The start of a track race involves simple RT, because the only signal the runners are paying attention to and responding to is the starting gun.  The faster the runners can respond to this signal and begin to move, the greater the chance they have of winning the race.  Reaction time can be broken down into two components, pre-motor time and motor time.

1. Pre-motor time is the amount of time from the onset of the stimulus (the sound of the gun) until electrical activity is detected in the muscle groups used to perform the movement.  This time can be measured using electromyography (EMG), which typically involves placing electrodes over the muscle in order to record the electrical signal associated with the muscle contraction.  What happens during this pre-motor time?  Well, the auditory signal has to be detected by the sensory receptors in the ear, this signal has to travel to the brain for processing, and the brain has to send signals down to the appropriate muscle groups.
2. Motor time is the amount of time from the onset of electrical activity in the muscle until the first movement is detected.  It takes time to develop tension in the muscle and transmit this tension from the muscle to the tendon to the bone for movement to occur.  This time is also known as the electromechanical delay of the muscle.

The take away message is that it takes time for the body to prepare and initiate a response, even to simple signals.  As movement complexity and the number of signals and possible responses increase, reaction time also increases. In all sports, a shorter (faster) reaction time typically leads to a greater chance of success. 

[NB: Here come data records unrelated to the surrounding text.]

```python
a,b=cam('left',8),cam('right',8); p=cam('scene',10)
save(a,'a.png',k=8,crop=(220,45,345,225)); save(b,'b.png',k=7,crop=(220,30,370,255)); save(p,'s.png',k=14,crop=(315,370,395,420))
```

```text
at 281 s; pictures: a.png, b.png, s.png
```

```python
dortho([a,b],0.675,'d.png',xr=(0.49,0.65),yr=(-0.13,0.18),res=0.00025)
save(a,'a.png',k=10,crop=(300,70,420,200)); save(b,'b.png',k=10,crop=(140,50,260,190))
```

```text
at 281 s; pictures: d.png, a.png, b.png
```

For the elite level sprinters in the Olympics, this entire process takes between 100-200 milliseconds (a millisecond is a thousandth of a second).  This does not seem like a large amount of time, but in a short sprint of 100 or 200 meters (or even 400 and 800 meters), a few milliseconds can make a large difference.  I am not an expert in track, but I know these sprinters spend a lot of practice time working on their starts.